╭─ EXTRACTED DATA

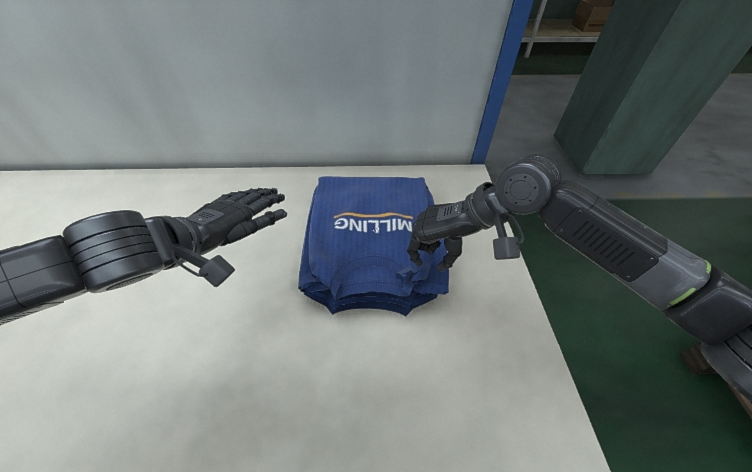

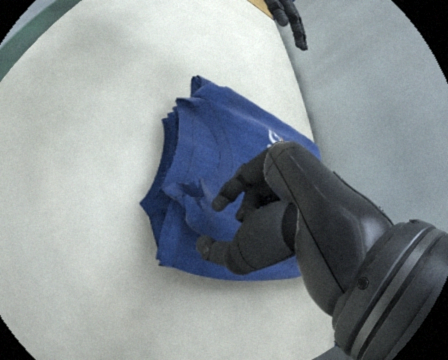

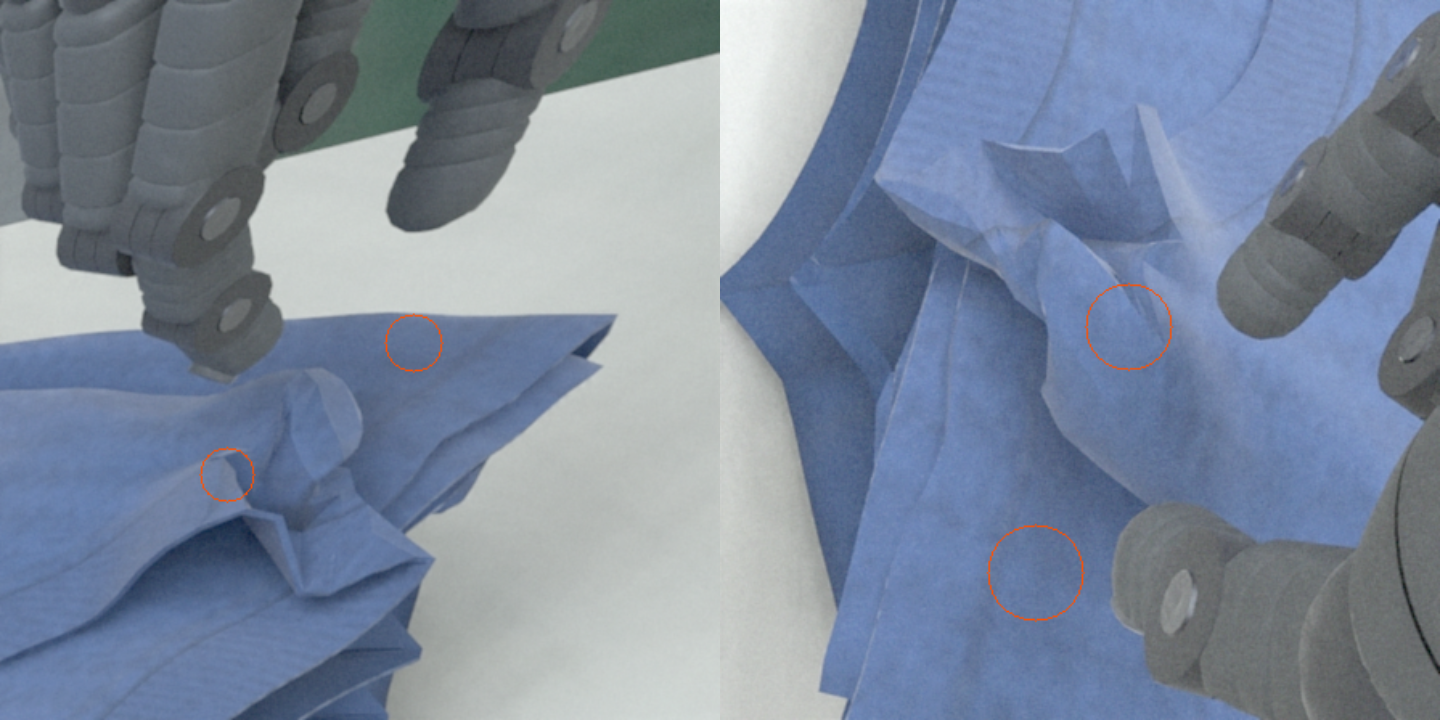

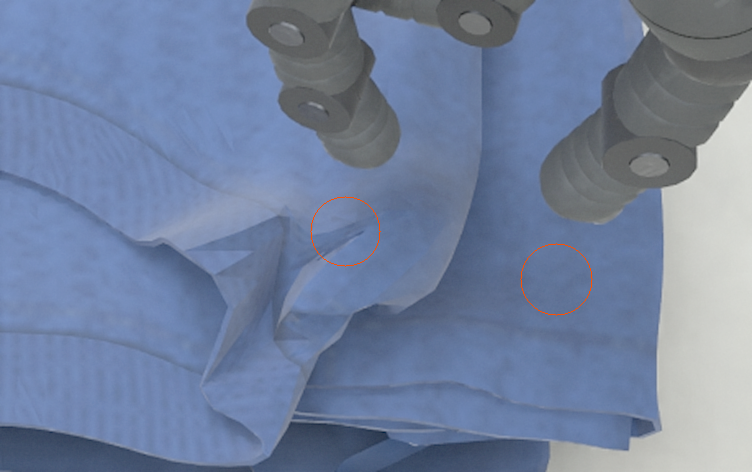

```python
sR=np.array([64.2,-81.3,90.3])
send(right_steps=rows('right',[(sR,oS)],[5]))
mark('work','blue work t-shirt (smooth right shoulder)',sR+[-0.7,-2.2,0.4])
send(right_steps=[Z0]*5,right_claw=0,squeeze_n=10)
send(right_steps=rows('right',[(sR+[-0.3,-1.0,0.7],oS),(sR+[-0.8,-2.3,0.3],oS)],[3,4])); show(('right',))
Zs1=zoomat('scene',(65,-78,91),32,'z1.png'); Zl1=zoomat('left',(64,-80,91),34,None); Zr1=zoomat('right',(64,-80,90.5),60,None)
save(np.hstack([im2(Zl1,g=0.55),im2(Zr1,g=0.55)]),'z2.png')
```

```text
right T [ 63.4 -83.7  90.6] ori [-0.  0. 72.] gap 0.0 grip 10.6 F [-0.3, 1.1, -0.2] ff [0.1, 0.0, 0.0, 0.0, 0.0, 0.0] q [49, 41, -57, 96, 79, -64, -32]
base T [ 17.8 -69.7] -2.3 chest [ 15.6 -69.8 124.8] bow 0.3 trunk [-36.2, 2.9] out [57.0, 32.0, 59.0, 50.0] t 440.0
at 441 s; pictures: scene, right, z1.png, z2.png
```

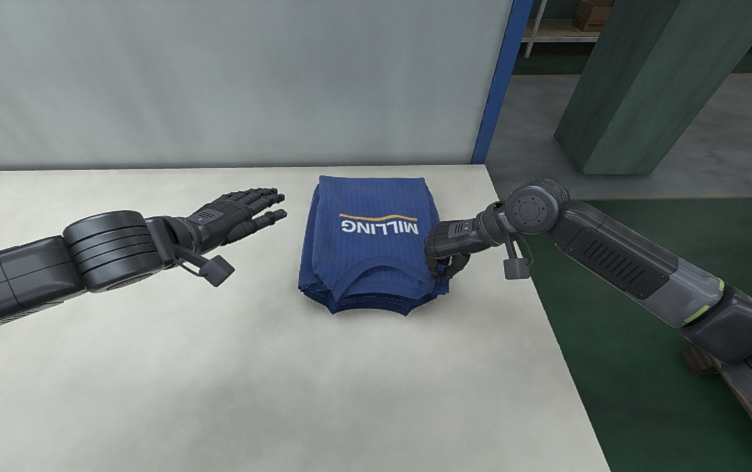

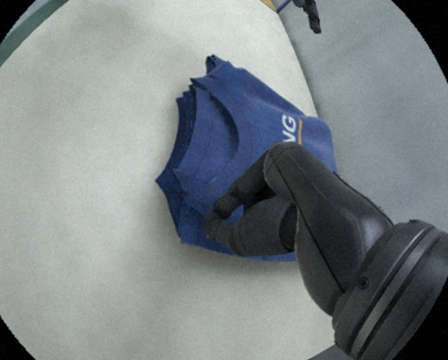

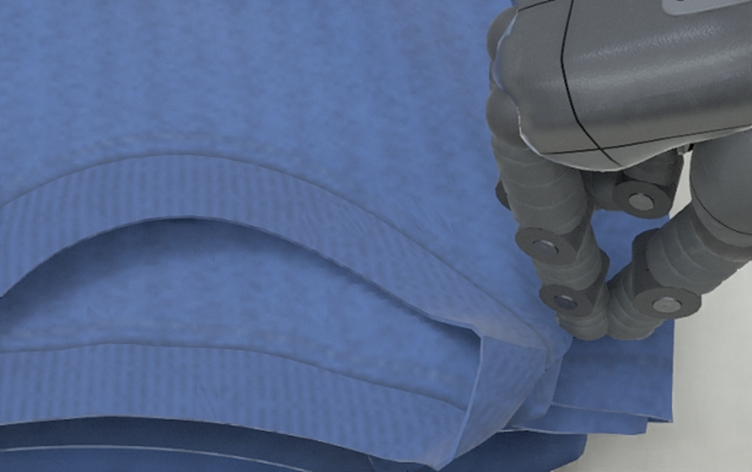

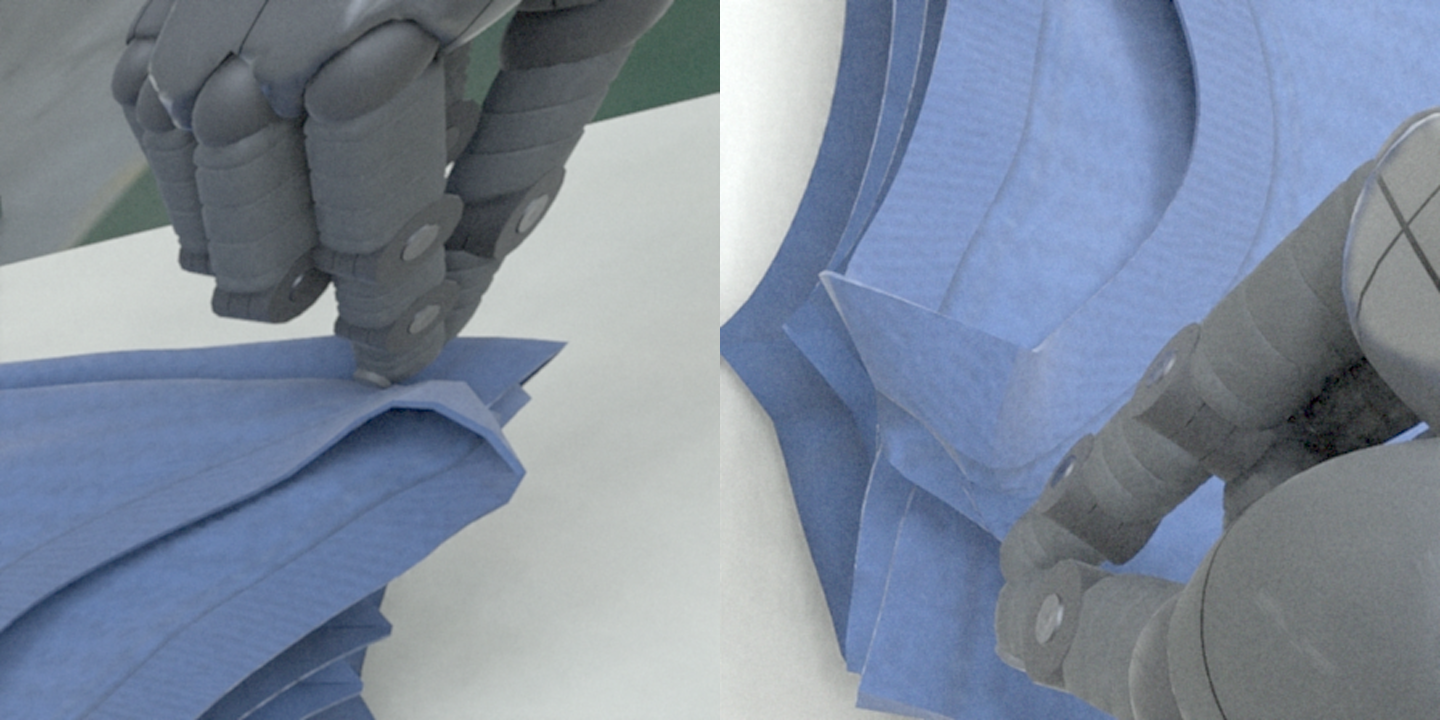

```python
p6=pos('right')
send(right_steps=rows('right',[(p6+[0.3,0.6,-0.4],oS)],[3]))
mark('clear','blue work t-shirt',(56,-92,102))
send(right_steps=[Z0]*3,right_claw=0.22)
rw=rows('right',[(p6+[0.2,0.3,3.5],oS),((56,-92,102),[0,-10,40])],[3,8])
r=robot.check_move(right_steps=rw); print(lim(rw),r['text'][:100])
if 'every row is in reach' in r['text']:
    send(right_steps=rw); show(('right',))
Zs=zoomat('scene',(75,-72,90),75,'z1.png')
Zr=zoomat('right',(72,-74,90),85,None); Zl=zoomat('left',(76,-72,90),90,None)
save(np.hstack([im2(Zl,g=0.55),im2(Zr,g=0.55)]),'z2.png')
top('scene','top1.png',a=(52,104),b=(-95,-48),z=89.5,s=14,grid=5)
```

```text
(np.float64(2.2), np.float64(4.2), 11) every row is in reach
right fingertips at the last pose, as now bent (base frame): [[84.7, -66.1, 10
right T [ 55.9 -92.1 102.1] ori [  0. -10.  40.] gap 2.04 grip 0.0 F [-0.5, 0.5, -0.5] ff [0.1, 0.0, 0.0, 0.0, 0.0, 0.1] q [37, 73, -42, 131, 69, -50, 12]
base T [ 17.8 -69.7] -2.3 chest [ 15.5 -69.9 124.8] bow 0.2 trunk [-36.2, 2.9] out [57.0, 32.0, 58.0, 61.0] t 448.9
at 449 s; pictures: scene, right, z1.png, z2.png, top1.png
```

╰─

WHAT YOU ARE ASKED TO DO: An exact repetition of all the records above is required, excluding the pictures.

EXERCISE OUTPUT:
```python
sR=np.array([64.2,-81.3,90.3])
send(right_steps=rows('right',[(sR,oS)],[5]))
mark('work','blue work t-shirt (smooth right shoulder)',sR+[-0.7,-2.2,0.4])
send(right_steps=[Z0]*5,right_claw=0,squeeze_n=10)
send(right_steps=rows('right',[(sR+[-0.3,-1.0,0.7],oS),(sR+[-0.8,-2.3,0.3],oS)],[3,4])); show(('right',))
Zs1=zoomat('scene',(65,-78,91),32,'z1.png'); Zl1=zoomat('left',(64,-80,91),34,None); Zr1=zoomat('right',(64,-80,90.5),60,None)
save(np.hstack([im2(Zl1,g=0.55),im2(Zr1,g=0.55)]),'z2.png')
```

```text
right T [ 63.4 -83.7  90.6] ori [-0.  0. 72.] gap 0.0 grip 10.6 F [-0.3, 1.1, -0.2] ff [0.1, 0.0, 0.0, 0.0, 0.0, 0.0] q [49, 41, -57, 96, 79, -64, -32]
base T [ 17.8 -69.7] -2.3 chest [ 15.6 -69.8 124.8] bow 0.3 trunk [-36.2, 2.9] out [57.0, 32.0, 59.0, 50.0] t 440.0
at 441 s; pictures: scene, right, z1.png, z2.png
```





```python
p6=pos('right')
send(right_steps=rows('right',[(p6+[0.3,0.6,-0.4],oS)],[3]))
mark('clear','blue work t-shirt',(56,-92,102))
send(right_steps=[Z0]*3,right_claw=0.22)
rw=rows('right',[(p6+[0.2,0.3,3.5],oS),((56,-92,102),[0,-10,40])],[3,8])
r=robot.check_move(right_steps=rw); print(lim(rw),r['text'][:100])
if 'every row is in reach' in r['text']:
    send(right_steps=rw); show(('right',))
Zs=zoomat('scene',(75,-72,90),75,'z1.png')
Zr=zoomat('right',(72,-74,90),85,None); Zl=zoomat('left',(76,-72,90),90,None)
save(np.hstack([im2(Zl,g=0.55),im2(Zr,g=0.55)]),'z2.png')
top('scene','top1.png',a=(52,104),b=(-95,-48),z=89.5,s=14,grid=5)
```

```text
(np.float64(2.2), np.float64(4.2), 11) every row is in reach
right fingertips at the last pose, as now bent (base frame): [[84.7, -66.1, 10
right T [ 55.9 -92.1 102.1] ori [  0. -10.  40.] gap 2.04 grip 0.0 F [-0.5, 0.5, -0.5] ff [0.1, 0.0, 0.0, 0.0, 0.0, 0.1] q [37, 73, -42, 131, 69, -50, 12]
base T [ 17.8 -69.7] -2.3 chest [ 15.5 -69.9 124.8] bow 0.2 trunk [-36.2, 2.9] out [57.0, 32.0, 58.0, 61.0] t 448.9
at 449 s; pictures: scene, right, z1.png, z2.png, top1.png
```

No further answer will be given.